Авторизованный перевод с французского

Юлии ПУХЛИЙ.

г. Париж

 

Авторизованный перевод статьи Ц. Тодорова выполнен по тексту публикации: Todorov T. L’Hйritage de Bakhtine // M.Carel (йd.) Les Facettes du dire. Hommage а Oswald Ducrot. Paris: Kimй, 2002. P. 341—347.

1 Гинзбург Л. O старом и новом. Л.: Советский писатель, 1982. С. 49.

2 По настоянию автора мы сделали здесь небольшую купюру. В пропущенных фразах речь шла об обстоятельствах жизни Бахтина, хорошо известных российскому читателю: аресте, ссылке в Казахстан, защите диссертации и преподавании в Саранске. — Прим. переводчика.

3 Бахтин М. К переработке книги о Достоевском // Бахтин М. Эстетика словесного творчества. М.: Искусство, 1979. С. 318.

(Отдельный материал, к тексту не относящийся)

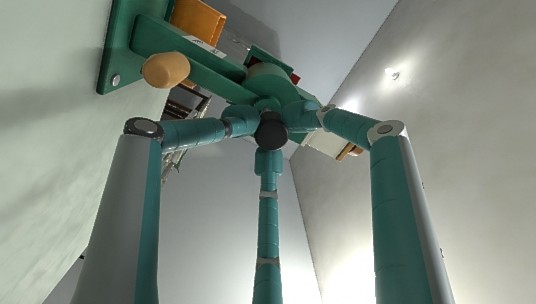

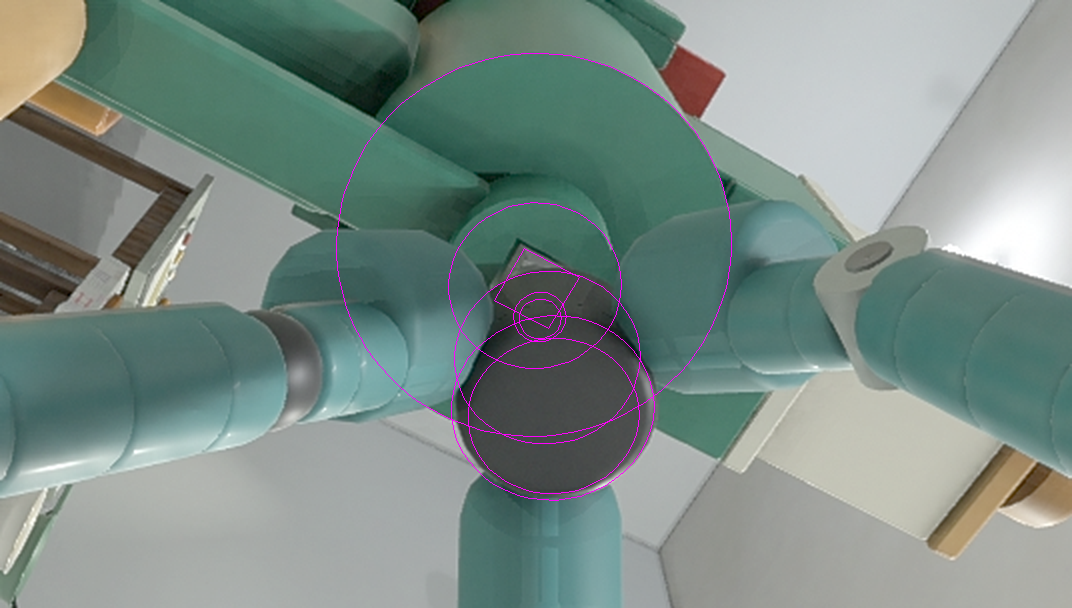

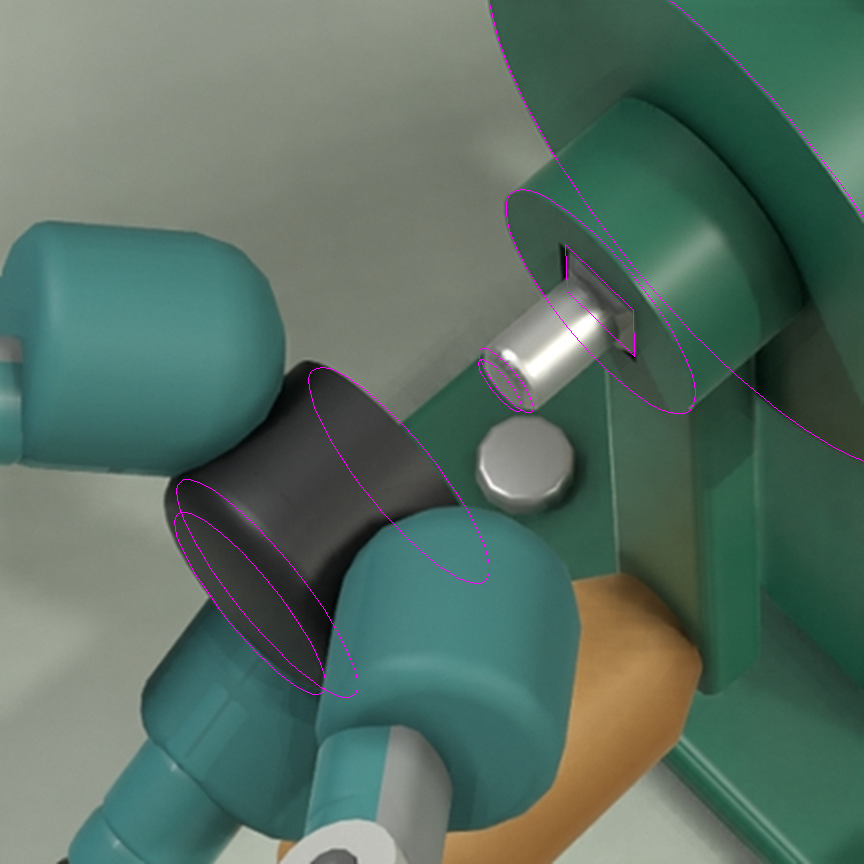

4 Бахтин М. Проблема обоснованного покоя // Бахтин М. М. Собр. соч. в 7 тт. Т. 1. М.: Русские словари, 2003. С. 329.

5 Smith A. The Theory of Moral Sentiments. Oxford: Clarendon Press, 1976. P. 130.

6 Emerson C. The First Hundred Years of Mikhаil Bakhtin. New Jersey: Princeton UP, 1997. P. 144.

7 Бахтин М. Риторика, в меру своей лживости // Бахтин М. М. Собр. соч. в 7 тт. Т. 5. С. 66.